I would like to take this opportunity to highlight the importance of the work of lawyers in this negotiation. I want to thank Luis Romero and Hubert Legal for the daily support of their legal services, which is of utmost importance to our team. And I want to also thank Freddy Drexler and the European Parliament’s legal service, which also supports our work.
Since the beginning of the negotiations 11 months ago, each bit of progress from our side was based on precise draft texts.
And in March, we made substantial progress on the basis of our draft Withdrawal Agreement – 168 articles drafted in close cooperation with the legal services of the Commission and Council:
- On citizens’ rights, first:
o EU citizens in the UK and British citizens in the EU who arrived before 31 December 2020 can continue living as now.
o Thanks to the direct effect and the primacy of the Withdrawal Agreement in UK law, citizens can rely directly on the text to enforce their rights in UK courts.
o UK courts will have the possibility to request the Court of Justice in Luxembourg for a preliminary ruling for a period of 8 years. They should also take into account the relevant case law of the Court, when it comes to the implementation of the Withdrawal Agreement.
o And so the uniformity of rights on both sides of the Channel will be ensured, not only in the beginning, but long-term.

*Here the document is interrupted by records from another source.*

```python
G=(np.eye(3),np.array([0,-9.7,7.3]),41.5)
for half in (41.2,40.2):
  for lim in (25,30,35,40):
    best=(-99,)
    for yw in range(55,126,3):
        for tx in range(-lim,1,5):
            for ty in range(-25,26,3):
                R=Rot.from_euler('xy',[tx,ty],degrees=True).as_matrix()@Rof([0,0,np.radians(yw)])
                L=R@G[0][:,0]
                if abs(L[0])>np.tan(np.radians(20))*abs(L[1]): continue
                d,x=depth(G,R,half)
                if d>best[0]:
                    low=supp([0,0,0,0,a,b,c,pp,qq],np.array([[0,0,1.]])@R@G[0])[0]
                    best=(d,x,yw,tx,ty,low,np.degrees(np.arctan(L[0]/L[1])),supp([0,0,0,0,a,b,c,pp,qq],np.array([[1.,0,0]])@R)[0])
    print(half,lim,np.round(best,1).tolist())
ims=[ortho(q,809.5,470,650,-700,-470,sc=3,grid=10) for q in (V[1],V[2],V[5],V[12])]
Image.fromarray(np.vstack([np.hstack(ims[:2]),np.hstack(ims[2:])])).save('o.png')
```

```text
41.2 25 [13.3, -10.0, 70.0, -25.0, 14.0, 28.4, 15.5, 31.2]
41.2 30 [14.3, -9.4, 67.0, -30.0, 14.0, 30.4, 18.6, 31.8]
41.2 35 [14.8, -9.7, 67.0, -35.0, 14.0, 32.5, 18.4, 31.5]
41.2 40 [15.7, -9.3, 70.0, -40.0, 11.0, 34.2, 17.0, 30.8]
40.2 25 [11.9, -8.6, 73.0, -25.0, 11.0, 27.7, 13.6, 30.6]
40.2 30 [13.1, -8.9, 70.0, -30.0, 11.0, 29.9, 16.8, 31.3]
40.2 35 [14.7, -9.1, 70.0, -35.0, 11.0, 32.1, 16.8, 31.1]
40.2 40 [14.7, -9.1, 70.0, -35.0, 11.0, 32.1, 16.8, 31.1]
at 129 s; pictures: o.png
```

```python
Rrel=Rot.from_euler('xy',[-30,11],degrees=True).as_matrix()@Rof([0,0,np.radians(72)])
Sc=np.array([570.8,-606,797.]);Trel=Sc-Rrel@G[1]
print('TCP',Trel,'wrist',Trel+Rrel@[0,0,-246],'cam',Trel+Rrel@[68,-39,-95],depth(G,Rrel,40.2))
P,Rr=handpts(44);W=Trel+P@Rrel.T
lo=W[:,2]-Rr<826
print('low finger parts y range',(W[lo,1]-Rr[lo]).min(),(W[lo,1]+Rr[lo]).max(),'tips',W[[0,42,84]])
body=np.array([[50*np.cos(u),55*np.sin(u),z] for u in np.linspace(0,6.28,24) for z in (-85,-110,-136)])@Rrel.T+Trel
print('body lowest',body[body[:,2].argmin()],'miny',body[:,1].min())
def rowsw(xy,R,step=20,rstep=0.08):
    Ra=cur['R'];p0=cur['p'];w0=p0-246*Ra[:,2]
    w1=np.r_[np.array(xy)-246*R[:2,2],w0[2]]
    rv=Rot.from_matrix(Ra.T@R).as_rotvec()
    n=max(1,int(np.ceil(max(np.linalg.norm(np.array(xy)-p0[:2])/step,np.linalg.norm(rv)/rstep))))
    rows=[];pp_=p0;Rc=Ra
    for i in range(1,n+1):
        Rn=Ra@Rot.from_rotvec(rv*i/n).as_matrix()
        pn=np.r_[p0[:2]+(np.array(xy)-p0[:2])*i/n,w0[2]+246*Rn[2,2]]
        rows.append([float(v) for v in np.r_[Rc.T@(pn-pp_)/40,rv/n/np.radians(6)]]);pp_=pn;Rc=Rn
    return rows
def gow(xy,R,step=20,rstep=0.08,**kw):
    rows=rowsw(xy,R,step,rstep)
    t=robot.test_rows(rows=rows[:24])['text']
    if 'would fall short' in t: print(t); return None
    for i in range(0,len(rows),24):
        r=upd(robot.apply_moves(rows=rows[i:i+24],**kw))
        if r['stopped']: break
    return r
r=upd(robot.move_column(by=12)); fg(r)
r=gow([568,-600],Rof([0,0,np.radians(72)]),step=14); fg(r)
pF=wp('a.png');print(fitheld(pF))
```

- We have made progress on the financial settlement: all commitments made at 28 will be respected at 28. This assurance was essential for all project managers and beneficiaries of projects financed by the European Union. And I am aware of the personal commitment and attention Commissioner Carlos Moedas has on this point.
- Finally, we reached an agreement on a transition period of 21 months after the UK’s withdrawal. This period, during which the UK will be treated as if it were a Member State, even if it is no longer part of our institutions, had been requested by the British government. It will give more time to administrations and businesses to prepare for the new relationship.
Ladies and gentlemen, as you can see in the draft Withdrawal Agreement – available online – we have reached an agreement on around 75% of the text, which is in green.
But to remove the uncertainty created by the UK’s decision to leave the European Union, we are not yet at the end of the road.
- In particular, we need to reach an agreement on the governance of the Withdrawal Agreement, which I would like to speak to you today about.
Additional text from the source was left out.